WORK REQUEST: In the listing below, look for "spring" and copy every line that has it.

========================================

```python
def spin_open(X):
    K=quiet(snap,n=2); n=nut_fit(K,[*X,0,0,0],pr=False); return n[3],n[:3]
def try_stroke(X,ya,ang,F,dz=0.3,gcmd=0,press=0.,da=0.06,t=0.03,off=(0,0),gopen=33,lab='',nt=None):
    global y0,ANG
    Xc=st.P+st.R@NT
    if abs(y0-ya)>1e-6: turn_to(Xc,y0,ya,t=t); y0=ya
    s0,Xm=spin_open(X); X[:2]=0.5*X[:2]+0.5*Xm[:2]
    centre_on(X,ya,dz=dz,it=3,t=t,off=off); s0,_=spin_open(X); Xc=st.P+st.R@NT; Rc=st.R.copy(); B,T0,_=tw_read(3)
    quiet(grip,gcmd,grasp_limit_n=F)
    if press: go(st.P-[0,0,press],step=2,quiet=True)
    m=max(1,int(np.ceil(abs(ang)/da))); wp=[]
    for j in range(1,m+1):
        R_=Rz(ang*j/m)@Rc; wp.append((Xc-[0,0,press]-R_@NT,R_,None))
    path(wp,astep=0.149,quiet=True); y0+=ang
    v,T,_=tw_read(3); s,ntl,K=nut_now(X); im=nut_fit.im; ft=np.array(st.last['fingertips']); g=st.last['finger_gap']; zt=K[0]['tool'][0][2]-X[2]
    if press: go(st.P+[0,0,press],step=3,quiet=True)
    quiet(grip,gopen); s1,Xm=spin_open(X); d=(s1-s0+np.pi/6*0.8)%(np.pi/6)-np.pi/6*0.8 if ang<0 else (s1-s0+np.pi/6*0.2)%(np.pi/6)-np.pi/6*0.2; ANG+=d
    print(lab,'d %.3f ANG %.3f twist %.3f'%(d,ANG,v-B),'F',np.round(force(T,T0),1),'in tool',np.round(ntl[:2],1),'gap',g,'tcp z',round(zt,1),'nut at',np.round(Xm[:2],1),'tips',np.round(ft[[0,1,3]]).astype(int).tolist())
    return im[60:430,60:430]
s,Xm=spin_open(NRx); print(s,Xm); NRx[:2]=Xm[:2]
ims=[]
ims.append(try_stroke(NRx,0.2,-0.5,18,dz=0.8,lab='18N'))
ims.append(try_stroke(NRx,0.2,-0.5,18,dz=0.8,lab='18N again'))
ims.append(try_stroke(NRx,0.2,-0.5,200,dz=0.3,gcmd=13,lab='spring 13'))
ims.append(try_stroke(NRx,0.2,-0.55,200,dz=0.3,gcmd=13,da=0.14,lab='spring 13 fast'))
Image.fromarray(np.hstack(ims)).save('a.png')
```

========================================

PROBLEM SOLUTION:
ims.append(try_stroke(NRx,0.2,-0.5,200,dz=0.3,gcmd=13,lab='spring 13'))
ims.append(try_stroke(NRx,0.2,-0.55,200,dz=0.3,gcmd=13,da=0.14,lab='spring 13 fast'))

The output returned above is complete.